With the extreme changes in settings and lighting, the color temperature was most crucial and had to be paid close attention to. Of course, I needed a warm color on the skin, but I didn't want the whole scene to be too warm an unnatural looking.

Now, Sam is a glamorous girl and doesn't require a lot of work, but as with any portrait, there are adjustments to be made. This really pushed me into some new areas of editing. For instance, in some of the portrait shots, the color rendering left a red patch of skin on her forehead, which wasn't visible to the eye and had to be fixed. I achieved this with the brush tool in Lightroom and fine-tuning the color temperature and tint until the skin tone was corrected.Despite having pretty shiny white pears, the warm color temperature turned her teeth into that of a 60-a -day smoker. No serious problem here, as there is a preset in Lightroom for this very issue. 
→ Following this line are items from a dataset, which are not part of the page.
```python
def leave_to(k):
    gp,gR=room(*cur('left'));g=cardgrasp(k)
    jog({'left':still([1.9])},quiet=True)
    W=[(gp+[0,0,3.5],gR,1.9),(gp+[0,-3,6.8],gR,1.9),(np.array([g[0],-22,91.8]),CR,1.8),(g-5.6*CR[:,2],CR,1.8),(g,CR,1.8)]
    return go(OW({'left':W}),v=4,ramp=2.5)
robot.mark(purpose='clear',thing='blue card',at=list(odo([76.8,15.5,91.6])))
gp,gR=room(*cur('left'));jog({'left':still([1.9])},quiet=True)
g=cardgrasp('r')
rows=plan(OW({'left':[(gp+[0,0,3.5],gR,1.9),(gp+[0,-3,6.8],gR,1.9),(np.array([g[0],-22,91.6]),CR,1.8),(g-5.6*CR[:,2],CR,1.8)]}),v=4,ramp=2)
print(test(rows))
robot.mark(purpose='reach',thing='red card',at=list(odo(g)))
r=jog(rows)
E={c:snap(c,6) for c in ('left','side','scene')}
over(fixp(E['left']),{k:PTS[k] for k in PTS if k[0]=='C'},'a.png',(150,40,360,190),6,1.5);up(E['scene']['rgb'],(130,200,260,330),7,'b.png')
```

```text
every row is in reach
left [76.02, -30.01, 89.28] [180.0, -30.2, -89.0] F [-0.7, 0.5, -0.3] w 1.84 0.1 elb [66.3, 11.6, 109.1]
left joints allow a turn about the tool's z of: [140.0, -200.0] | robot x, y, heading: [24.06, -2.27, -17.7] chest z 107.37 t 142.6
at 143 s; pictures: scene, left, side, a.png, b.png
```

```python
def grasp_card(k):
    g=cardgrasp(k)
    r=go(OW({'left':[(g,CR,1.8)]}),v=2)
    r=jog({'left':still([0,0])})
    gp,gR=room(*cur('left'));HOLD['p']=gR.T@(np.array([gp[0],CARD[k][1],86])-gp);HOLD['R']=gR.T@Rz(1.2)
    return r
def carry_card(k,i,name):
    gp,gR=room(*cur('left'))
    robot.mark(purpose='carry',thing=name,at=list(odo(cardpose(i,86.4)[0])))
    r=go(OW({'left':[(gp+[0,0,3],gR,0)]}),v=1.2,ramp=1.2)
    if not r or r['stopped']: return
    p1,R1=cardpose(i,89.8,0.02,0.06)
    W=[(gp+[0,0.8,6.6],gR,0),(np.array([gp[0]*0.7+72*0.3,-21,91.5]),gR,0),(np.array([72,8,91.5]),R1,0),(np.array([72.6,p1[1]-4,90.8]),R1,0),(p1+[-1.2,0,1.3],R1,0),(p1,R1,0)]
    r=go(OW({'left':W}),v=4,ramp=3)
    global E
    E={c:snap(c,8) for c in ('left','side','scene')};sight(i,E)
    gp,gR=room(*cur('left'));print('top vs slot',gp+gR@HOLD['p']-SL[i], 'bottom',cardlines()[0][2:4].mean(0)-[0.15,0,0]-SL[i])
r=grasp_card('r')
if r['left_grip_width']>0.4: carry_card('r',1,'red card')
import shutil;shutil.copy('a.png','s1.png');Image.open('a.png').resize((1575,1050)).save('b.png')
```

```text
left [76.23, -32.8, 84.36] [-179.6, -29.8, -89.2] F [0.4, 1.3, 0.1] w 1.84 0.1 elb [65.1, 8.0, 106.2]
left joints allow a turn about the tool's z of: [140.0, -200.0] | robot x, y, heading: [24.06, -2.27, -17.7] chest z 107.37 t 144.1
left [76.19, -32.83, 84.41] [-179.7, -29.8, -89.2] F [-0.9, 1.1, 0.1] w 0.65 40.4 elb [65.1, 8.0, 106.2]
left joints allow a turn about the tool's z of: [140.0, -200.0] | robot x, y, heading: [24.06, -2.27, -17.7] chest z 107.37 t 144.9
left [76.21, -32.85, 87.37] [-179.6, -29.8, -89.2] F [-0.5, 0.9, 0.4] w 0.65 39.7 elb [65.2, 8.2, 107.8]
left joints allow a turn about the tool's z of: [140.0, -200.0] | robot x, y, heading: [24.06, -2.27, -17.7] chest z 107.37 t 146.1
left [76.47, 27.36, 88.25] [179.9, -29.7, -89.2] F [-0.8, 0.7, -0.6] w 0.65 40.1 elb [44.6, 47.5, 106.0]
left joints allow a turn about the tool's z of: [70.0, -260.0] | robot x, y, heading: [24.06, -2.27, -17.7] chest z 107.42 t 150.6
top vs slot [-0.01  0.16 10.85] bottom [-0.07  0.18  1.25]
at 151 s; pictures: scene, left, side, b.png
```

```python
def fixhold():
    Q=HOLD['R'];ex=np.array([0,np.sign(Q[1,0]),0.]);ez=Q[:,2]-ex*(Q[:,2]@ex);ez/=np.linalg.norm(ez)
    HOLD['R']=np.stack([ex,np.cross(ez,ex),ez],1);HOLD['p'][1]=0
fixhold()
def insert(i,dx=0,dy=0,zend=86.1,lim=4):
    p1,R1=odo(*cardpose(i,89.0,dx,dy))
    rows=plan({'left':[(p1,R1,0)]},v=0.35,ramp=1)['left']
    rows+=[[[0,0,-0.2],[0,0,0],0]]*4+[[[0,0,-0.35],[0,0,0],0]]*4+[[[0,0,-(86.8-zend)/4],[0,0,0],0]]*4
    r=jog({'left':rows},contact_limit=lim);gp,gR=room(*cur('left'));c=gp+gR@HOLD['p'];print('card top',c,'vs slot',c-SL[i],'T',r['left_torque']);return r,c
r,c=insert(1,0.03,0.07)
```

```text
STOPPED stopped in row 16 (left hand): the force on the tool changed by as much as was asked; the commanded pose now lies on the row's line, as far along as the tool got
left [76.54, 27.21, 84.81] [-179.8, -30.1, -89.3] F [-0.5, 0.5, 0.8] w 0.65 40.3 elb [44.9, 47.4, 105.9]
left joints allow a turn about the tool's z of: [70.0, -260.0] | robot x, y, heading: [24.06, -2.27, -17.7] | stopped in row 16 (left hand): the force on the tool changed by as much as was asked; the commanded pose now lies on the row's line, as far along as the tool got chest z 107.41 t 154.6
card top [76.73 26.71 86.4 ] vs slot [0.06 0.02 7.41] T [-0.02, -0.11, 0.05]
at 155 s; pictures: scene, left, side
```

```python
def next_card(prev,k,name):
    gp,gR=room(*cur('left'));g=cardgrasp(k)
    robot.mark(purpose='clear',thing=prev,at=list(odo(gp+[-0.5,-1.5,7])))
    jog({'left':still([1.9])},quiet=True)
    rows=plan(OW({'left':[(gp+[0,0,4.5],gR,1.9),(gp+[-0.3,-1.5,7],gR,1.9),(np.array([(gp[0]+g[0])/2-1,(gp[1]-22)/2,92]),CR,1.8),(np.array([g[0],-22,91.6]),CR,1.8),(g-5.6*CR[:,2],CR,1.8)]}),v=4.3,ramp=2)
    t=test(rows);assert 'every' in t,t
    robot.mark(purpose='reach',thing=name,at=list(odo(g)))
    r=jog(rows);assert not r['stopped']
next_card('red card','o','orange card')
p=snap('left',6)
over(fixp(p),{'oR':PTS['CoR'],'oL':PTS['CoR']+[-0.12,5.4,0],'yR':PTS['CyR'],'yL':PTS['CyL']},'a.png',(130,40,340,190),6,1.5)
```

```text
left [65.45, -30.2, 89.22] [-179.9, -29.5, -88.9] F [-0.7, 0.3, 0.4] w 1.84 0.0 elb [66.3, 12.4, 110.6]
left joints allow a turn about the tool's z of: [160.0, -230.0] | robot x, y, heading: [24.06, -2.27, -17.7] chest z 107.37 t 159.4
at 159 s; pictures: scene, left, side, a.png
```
This process took far longer than I normally expect to take because fo the importance of these shots to Sam's new venture, it took me a long time to sign off on them and be happy with the final results. Even as I write this I have been dipping in and out fine-tuning the shots, but this time must come to an end before I end up overdoing and being trapped in a never-ending cycle. 

So it's time to sign off, thanks to Sam for placing her trust in me to deliver these important images, and for the fun day!